Complaining about the prices of textbooks in a school’s bookstore is like saying the university’s food isn’t as good as your mom’s. It’s a problem so obvious that it’s now simply standard for any college. Of course, it’s not as if UR’s bookstore prices are just blatant highway robbery — the store does what it has to make profits against a tough business model. “The Bookstore has a mission to stock every book that is requested for courses,”Maria Ferrante, the bookstore manager said, “including obscure foreign language titles or custom books. Online retailers are able to pick and choose what they order based on the pricing they can get—We also give a percentage of each transaction back to the school.”

 The bookstore does at least offer some shortcuts — used books can be a bargain, and select digital textbooks can be up to 50 percent cheaper than the cost of a physical textbook — and students trying to control their budget are probably well-versed in scouting elsewhere for cheaper books anyway. But it still takes great effort for a student to make his or her textbook costs less than devastating. What could really help curb this common issue is a greater effort from the bookstore to increase digital textbook inventory, and a greater effort from professors to cut textbook requirements to the essentials.

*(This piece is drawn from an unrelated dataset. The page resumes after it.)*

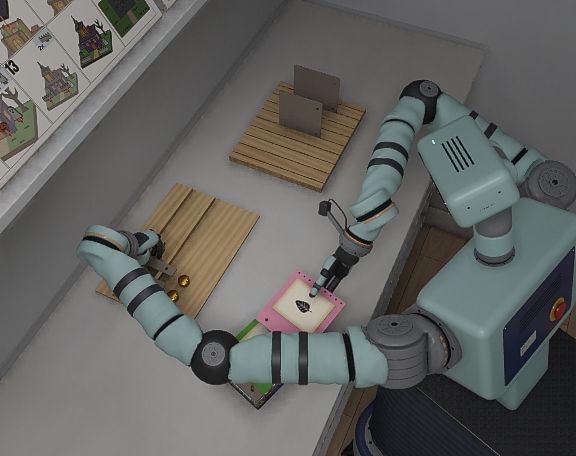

 Many textbooks are centerpieces for a course’s curriculum — so there’s not much to be done about a math textbook that will be used all year or a novel that must be read in its entirety. But what about books that will have spottier uses, such as books with only several relevant passages or big anthologies of essays, poems or short stories? Making texts freely available to students only skirts tricky issues of copyright infringement, but it is of course very common for professors to put a myriad of important essays and excerpts on Blackboard for students to access. Even providing Internet links where these texts are already available would be just as helpful.

 Meanwhile, digital textbooks could revolutionize the headache of textbook hunting and gathering. This year, the Bookstore had about 130 digital textbooks available — a nice start, but definitely nothing to settle on. As much as we at the Campus Times advocate print media, digital textbooks are a great path to follow — they would save tremendous amounts of money and space.

 If these two suggestions are followed through over the next few years, college textbooks could finally lose their long-accepted status as a large investment.